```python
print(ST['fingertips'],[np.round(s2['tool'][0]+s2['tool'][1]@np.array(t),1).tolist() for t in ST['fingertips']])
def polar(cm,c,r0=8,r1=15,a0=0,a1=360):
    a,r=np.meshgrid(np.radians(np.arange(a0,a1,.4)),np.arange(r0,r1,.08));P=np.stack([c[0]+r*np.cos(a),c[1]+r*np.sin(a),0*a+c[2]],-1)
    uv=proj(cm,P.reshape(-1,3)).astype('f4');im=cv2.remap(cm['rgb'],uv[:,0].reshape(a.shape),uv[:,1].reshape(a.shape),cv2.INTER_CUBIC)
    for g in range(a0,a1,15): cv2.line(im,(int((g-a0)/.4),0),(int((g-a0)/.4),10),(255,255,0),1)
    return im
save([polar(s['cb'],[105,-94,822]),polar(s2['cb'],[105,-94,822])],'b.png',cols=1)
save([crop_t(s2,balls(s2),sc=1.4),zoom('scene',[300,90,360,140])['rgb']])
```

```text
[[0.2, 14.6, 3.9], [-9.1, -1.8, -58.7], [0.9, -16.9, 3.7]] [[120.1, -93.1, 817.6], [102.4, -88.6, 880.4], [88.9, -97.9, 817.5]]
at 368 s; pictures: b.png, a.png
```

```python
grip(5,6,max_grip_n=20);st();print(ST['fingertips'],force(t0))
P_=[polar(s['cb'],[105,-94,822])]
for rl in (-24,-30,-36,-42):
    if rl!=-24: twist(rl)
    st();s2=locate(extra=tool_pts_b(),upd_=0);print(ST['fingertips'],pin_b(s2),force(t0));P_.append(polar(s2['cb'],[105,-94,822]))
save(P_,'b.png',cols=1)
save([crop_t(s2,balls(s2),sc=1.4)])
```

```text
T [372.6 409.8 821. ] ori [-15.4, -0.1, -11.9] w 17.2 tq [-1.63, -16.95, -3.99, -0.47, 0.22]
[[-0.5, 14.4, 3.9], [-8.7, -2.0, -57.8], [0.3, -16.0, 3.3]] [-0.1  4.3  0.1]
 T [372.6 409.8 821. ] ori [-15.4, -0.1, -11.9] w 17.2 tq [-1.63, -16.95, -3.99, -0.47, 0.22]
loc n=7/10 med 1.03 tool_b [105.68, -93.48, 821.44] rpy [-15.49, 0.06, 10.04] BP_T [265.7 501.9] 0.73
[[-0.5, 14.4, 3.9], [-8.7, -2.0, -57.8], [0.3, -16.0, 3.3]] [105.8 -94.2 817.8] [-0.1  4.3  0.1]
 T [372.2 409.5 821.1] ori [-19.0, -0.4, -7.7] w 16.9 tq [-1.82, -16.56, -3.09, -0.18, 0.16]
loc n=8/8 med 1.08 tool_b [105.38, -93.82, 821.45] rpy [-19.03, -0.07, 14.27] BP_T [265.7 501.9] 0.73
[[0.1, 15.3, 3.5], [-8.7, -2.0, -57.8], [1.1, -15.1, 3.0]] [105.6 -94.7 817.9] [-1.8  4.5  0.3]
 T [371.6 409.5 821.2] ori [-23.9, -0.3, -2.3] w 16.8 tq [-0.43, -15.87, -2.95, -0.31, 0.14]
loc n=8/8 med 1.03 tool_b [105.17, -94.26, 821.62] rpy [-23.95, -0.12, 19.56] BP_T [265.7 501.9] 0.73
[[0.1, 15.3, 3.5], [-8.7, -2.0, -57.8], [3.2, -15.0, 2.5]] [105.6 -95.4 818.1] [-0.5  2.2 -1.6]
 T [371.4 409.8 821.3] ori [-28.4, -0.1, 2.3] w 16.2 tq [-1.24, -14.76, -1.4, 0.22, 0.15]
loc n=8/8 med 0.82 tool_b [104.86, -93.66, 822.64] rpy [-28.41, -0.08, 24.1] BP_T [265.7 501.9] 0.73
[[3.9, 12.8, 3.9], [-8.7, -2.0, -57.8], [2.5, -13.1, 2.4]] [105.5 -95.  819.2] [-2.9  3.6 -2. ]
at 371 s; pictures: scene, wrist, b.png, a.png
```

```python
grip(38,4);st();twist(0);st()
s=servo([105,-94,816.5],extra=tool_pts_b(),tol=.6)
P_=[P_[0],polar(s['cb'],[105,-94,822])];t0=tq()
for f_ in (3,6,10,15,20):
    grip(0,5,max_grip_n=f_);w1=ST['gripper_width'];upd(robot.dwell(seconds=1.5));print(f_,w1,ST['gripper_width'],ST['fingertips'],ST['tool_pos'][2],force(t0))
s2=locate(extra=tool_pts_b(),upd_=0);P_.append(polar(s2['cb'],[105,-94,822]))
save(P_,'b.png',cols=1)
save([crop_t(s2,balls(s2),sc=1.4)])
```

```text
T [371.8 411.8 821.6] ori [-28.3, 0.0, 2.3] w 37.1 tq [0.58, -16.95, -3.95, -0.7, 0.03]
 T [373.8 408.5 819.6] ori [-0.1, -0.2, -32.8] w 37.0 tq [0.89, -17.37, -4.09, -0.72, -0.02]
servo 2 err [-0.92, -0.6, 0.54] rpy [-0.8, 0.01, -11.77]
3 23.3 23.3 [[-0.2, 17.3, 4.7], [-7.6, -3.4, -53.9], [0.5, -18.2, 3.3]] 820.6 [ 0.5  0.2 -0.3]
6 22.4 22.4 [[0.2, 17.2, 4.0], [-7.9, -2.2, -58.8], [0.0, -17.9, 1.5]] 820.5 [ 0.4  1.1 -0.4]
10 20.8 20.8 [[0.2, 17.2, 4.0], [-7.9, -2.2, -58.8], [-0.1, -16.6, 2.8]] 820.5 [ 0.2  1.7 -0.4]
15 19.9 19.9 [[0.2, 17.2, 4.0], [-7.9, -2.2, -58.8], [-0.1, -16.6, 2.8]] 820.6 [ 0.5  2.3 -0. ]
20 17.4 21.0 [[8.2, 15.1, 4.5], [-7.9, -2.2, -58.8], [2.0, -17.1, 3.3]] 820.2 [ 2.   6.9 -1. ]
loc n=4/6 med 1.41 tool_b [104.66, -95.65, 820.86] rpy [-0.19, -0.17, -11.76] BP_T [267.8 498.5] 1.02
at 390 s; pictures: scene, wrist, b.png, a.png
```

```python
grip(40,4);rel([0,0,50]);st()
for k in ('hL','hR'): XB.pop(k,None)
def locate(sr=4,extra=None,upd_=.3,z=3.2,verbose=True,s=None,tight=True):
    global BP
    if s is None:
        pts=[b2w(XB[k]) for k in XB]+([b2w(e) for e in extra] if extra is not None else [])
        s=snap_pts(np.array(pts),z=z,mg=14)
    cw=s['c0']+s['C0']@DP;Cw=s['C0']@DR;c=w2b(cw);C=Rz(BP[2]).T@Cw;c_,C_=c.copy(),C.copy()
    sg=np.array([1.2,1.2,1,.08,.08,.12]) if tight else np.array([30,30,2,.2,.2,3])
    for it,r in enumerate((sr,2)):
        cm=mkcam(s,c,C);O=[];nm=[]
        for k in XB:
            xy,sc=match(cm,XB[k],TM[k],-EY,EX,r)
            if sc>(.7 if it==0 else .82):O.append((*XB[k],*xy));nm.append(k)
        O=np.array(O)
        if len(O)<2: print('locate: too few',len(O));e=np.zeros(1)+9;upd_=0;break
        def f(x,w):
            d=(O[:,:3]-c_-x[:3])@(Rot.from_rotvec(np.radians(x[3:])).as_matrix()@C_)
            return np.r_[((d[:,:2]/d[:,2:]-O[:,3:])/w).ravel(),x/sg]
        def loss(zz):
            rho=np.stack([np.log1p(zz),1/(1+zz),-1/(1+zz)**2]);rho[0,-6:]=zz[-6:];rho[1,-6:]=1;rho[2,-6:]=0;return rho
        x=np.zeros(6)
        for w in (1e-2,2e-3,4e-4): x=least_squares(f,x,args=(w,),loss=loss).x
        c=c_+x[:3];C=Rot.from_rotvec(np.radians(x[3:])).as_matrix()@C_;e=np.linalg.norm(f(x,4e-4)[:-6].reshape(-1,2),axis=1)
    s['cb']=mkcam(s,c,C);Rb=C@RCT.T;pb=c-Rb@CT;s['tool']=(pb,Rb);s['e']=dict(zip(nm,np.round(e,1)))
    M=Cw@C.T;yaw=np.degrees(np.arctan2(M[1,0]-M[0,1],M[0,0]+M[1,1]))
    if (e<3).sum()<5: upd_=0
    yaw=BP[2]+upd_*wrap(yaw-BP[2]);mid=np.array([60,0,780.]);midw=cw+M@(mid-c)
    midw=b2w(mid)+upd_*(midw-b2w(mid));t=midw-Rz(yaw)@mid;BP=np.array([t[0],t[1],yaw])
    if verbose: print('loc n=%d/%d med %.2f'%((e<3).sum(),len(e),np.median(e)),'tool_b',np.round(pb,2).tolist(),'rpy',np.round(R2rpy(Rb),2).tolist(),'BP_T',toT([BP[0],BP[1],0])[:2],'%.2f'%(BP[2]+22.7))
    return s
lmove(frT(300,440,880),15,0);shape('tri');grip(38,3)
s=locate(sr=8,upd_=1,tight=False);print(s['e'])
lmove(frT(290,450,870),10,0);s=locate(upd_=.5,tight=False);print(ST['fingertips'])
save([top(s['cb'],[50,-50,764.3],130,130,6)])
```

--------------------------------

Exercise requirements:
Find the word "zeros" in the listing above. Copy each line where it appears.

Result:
        if len(O)<2: print('locate: too few',len(O));e=np.zeros(1)+9;upd_=0;break
        x=np.zeros(6)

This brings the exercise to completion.